Kedar Devdhar

Personal information
- Full name: Kedar Hemant Devdhar
- Born: 14 December 1989 (age 36) Vadodara, Gujarat, India
- Batting: Right-handed
- Role: Batsman
- Relations: Mrunal Devdhar (brother)

Domestic team information
- 2008–present: Baroda
- 2011: Deccan Chargers

Career statistics
| Competition | FC | LA | T20 |
| Matches | 67 | 71 | 76 |
| Runs scored | 4009 | 2373 | 2215 |
| Batting average | 39.33 | 33.42 | 32.10 |
| 100s/50s | 10/18 | 6/11 | 1/13 |
| Top score | 226 | 148 | 100 |
| Catches/stumpings | 51/0 | 23/1 | 2/1 |
- Source: ESPNcricinfo, 24 February 2021

= Kedar Devdhar =

Indian cricketer (born 1989)

Kedar Hemant Devdhar (born 14 December 1989) is an Indian cricketer.

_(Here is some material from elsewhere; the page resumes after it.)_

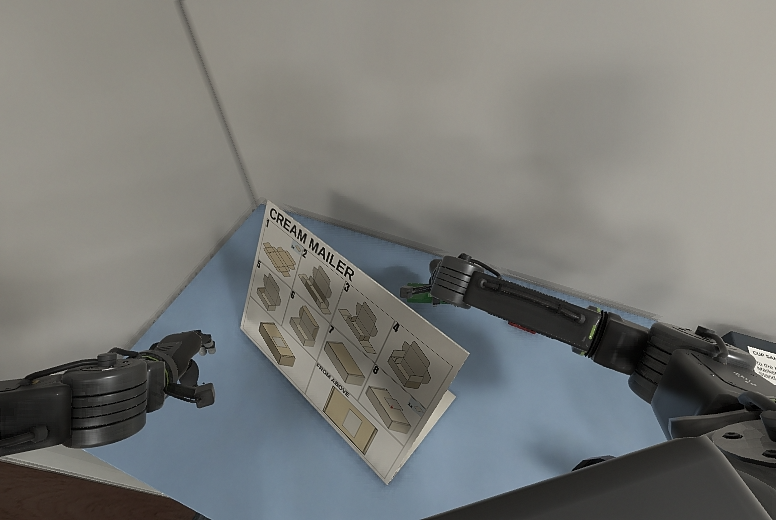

He is a wicketkeeper-batsman who currently plays in Indian domestic cricket for Baroda. He was also a part of the now defunct Deccan Chargers in the Indian Premier League. In January 2018, he scored his first century in Twenty20 cricket, scoring 100 for Baroda against Gujarat in the 2017–18 Zonal T20 League.